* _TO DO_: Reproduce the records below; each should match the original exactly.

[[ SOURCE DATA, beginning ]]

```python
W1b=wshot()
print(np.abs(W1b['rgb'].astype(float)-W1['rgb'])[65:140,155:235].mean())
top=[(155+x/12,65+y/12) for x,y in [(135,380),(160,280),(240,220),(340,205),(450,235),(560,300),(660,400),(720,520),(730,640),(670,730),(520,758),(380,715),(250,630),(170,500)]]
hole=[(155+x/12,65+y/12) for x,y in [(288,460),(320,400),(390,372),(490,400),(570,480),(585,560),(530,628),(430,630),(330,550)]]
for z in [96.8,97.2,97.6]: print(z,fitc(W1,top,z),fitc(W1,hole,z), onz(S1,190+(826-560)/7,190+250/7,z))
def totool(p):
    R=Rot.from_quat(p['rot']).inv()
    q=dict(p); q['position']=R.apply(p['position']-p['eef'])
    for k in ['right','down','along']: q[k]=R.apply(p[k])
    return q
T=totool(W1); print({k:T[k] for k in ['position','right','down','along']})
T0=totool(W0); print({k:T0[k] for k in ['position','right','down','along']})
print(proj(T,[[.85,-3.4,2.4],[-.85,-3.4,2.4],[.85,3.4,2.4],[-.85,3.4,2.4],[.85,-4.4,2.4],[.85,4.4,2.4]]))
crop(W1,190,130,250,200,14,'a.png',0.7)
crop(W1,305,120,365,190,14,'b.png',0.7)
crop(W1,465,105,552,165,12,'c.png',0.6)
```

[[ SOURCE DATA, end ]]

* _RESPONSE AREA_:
```python
W1b=wshot()
print(np.abs(W1b['rgb'].astype(float)-W1['rgb'])[65:140,155:235].mean())
top=[(155+x/12,65+y/12) for x,y in [(135,380),(160,280),(240,220),(340,205),(450,235),(560,300),(660,400),(720,520),(730,640),(670,730),(520,758),(380,715),(250,630),(170,500)]]
hole=[(155+x/12,65+y/12) for x,y in [(288,460),(320,400),(390,372),(490,400),(570,480),(585,560),(530,628),(430,630),(330,550)]]
for z in [96.8,97.2,97.6]: print(z,fitc(W1,top,z),fitc(W1,hole,z), onz(S1,190+(826-560)/7,190+250/7,z))
def totool(p):
    R=Rot.from_quat(p['rot']).inv()
    q=dict(p); q['position']=R.apply(p['position']-p['eef'])
    for k in ['right','down','along']: q[k]=R.apply(p[k])
    return q
T=totool(W1); print({k:T[k] for k in ['position','right','down','along']})
T0=totool(W0); print({k:T0[k] for k in ['position','right','down','along']})
print(proj(T,[[.85,-3.4,2.4],[-.85,-3.4,2.4],[.85,3.4,2.4],[-.85,3.4,2.4],[.85,-4.4,2.4],[.85,4.4,2.4]]))
crop(W1,190,130,250,200,14,'a.png',0.7)
crop(W1,305,120,365,190,14,'b.png',0.7)
crop(W1,465,105,552,165,12,'c.png',0.6)
```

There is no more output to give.